Resolving the Paradoxes of Cross-lingual Transfer in Multilingual Language Models
▶Summary
The technical advances, and resulting societal opportunities, of Large Language Models (LLMs) have principally benefited communities whose primary languages are well-represented in the written data used for training LLMs (e.g., English). While these few high-resource languages are used by many around the world, they do not cover large segments of the global population of 8.2 billion, who collectively speak over 7000 languages. For intelligent natural language systems to be adopted and useful, they must enable interaction in the preferred languages of their users and be knowledgeable of the environments of those users. This expansion of LLM functionality requires re-thinking the cross-lingual transfer paradigm for enabling systems in low-resource languages. In an era where LLMs are knowledge bases, naive reasoners, and interactive agents, our intuitions that held for cross-lingual transfer to linguistic tasks will not extend to transferring regional and cultural knowledge understanding, which may differ even among similar languages.In this proposal, we reformulate cross-lingual transfer using inference-time algorithms that dynamically localize, augment, and adapt implicit language and knowledge representations of multilingual LLMs for queries presented in any language.

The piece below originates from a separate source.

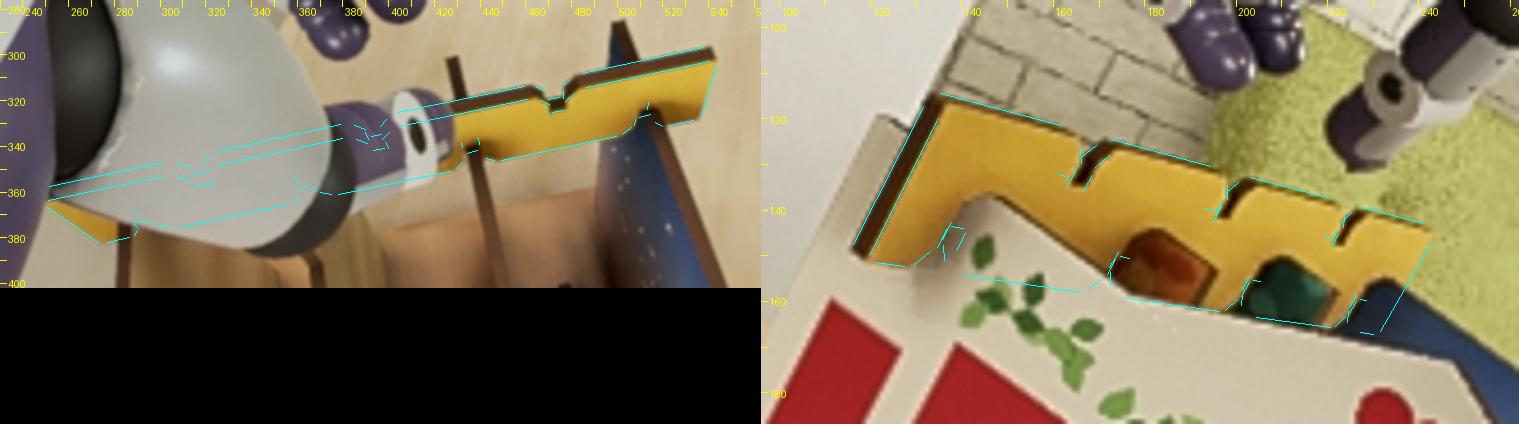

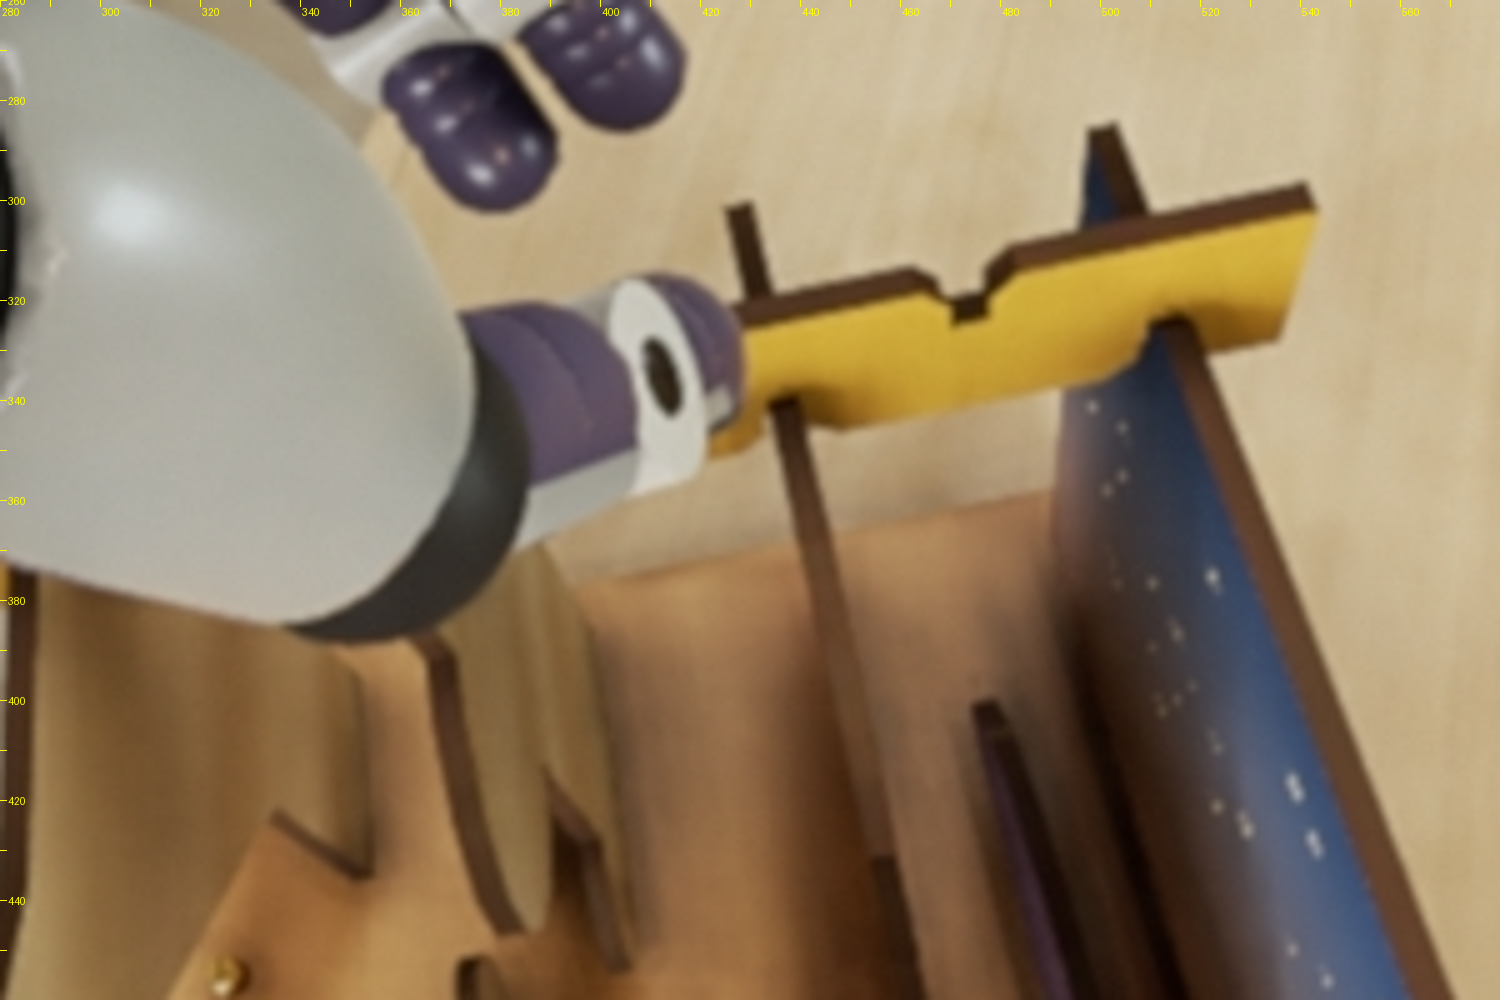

These new algorithms will leverage shared linguistic knowledge for cross-lingual transfer to new languages while disentangling regional and cultural knowledge that is tied to language but unique to individual language environments. Second, we will develop novel modular architectures to catalyze our adaptation algorithms by disentangling language and knowledge representations within multilingual LLMs during pretraining. Finally, we will develop new benchmarks, settings, and standards for reliable evaluation of regional knowledge in multilingual contexts.